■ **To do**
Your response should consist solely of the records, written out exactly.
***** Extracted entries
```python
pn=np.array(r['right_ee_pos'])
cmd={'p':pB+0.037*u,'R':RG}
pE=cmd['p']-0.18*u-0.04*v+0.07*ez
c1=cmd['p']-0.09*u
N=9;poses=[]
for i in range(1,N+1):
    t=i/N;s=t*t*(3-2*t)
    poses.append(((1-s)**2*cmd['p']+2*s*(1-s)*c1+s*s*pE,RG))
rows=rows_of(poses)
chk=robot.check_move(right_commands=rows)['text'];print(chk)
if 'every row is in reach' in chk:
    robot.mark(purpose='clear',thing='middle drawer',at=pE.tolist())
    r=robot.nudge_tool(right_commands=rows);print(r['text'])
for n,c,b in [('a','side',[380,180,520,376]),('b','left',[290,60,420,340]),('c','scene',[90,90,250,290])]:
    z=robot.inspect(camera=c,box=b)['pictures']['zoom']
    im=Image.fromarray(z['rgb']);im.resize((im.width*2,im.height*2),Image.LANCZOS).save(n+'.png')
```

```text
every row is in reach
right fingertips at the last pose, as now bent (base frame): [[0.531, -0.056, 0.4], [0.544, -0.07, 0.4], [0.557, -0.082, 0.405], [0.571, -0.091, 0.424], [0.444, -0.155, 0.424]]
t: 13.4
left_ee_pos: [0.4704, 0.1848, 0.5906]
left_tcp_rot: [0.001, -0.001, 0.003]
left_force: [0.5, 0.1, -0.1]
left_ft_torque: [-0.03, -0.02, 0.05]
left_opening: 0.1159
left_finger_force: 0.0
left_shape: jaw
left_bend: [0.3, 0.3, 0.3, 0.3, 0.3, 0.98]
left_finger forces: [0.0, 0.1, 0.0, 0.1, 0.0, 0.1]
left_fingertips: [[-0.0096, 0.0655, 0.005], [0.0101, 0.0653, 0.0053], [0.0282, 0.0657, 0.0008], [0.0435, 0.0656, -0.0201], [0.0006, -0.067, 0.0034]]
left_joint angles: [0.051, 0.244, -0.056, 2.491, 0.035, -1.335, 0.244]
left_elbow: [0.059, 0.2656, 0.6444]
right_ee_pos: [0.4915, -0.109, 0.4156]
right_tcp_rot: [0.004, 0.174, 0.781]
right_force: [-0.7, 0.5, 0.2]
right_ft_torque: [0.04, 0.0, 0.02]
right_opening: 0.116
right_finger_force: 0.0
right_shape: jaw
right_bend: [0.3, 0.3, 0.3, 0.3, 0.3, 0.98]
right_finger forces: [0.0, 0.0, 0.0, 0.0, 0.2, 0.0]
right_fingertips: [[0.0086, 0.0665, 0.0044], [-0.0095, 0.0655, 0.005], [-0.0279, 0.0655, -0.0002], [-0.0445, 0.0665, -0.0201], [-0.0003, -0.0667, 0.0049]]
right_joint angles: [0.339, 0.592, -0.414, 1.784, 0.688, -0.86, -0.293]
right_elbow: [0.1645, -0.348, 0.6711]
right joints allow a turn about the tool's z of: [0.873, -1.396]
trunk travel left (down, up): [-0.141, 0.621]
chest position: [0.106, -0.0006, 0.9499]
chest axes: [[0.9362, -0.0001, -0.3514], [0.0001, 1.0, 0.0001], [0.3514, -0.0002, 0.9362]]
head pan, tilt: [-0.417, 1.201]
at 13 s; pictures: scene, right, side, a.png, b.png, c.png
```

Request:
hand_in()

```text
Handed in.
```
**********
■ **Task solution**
```python
pn=np.array(r['right_ee_pos'])
cmd={'p':pB+0.037*u,'R':RG}
pE=cmd['p']-0.18*u-0.04*v+0.07*ez
c1=cmd['p']-0.09*u
N=9;poses=[]
for i in range(1,N+1):
    t=i/N;s=t*t*(3-2*t)
    poses.append(((1-s)**2*cmd['p']+2*s*(1-s)*c1+s*s*pE,RG))
rows=rows_of(poses)
chk=robot.check_move(right_commands=rows)['text'];print(chk)
if 'every row is in reach' in chk:
    robot.mark(purpose='clear',thing='middle drawer',at=pE.tolist())
    r=robot.nudge_tool(right_commands=rows);print(r['text'])
for n,c,b in [('a','side',[380,180,520,376]),('b','left',[290,60,420,340]),('c','scene',[90,90,250,290])]:
    z=robot.inspect(camera=c,box=b)['pictures']['zoom']
    im=Image.fromarray(z['rgb']);im.resize((im.width*2,im.height*2),Image.LANCZOS).save(n+'.png')
```

```text
every row is in reach
right fingertips at the last pose, as now bent (base frame): [[0.531, -0.056, 0.4], [0.544, -0.07, 0.4], [0.557, -0.082, 0.405], [0.571, -0.091, 0.424], [0.444, -0.155, 0.424]]
t: 13.4
left_ee_pos: [0.4704, 0.1848, 0.5906]
left_tcp_rot: [0.001, -0.001, 0.003]
left_force: [0.5, 0.1, -0.1]
left_ft_torque: [-0.03, -0.02, 0.05]
left_opening: 0.1159
left_finger_force: 0.0
left_shape: jaw
left_bend: [0.3, 0.3, 0.3, 0.3, 0.3, 0.98]
left_finger forces: [0.0, 0.1, 0.0, 0.1, 0.0, 0.1]
left_fingertips: [[-0.0096, 0.0655, 0.005], [0.0101, 0.0653, 0.0053], [0.0282, 0.0657, 0.0008], [0.0435, 0.0656, -0.0201], [0.0006, -0.067, 0.0034]]
left_joint angles: [0.051, 0.244, -0.056, 2.491, 0.035, -1.335, 0.244]
left_elbow: [0.059, 0.2656, 0.6444]
right_ee_pos: [0.4915, -0.109, 0.4156]
right_tcp_rot: [0.004, 0.174, 0.781]
right_force: [-0.7, 0.5, 0.2]
right_ft_torque: [0.04, 0.0, 0.02]
right_opening: 0.116
right_finger_force: 0.0
right_shape: jaw
right_bend: [0.3, 0.3, 0.3, 0.3, 0.3, 0.98]
right_finger forces: [0.0, 0.0, 0.0, 0.0, 0.2, 0.0]
right_fingertips: [[0.0086, 0.0665, 0.0044], [-0.0095, 0.0655, 0.005], [-0.0279, 0.0655, -0.0002], [-0.0445, 0.0665, -0.0201], [-0.0003, -0.0667, 0.0049]]
right_joint angles: [0.339, 0.592, -0.414, 1.784, 0.688, -0.86, -0.293]
right_elbow: [0.1645, -0.348, 0.6711]
right joints allow a turn about the tool's z of: [0.873, -1.396]
trunk travel left (down, up): [-0.141, 0.621]
chest position: [0.106, -0.0006, 0.9499]
chest axes: [[0.9362, -0.0001, -0.3514], [0.0001, 1.0, 0.0001], [0.3514, -0.0002, 0.9362]]
head pan, tilt: [-0.417, 1.201]
at 13 s; pictures: scene, right, side, a.png, b.png, c.png
```

Request:
hand_in()

```text
Handed in.
```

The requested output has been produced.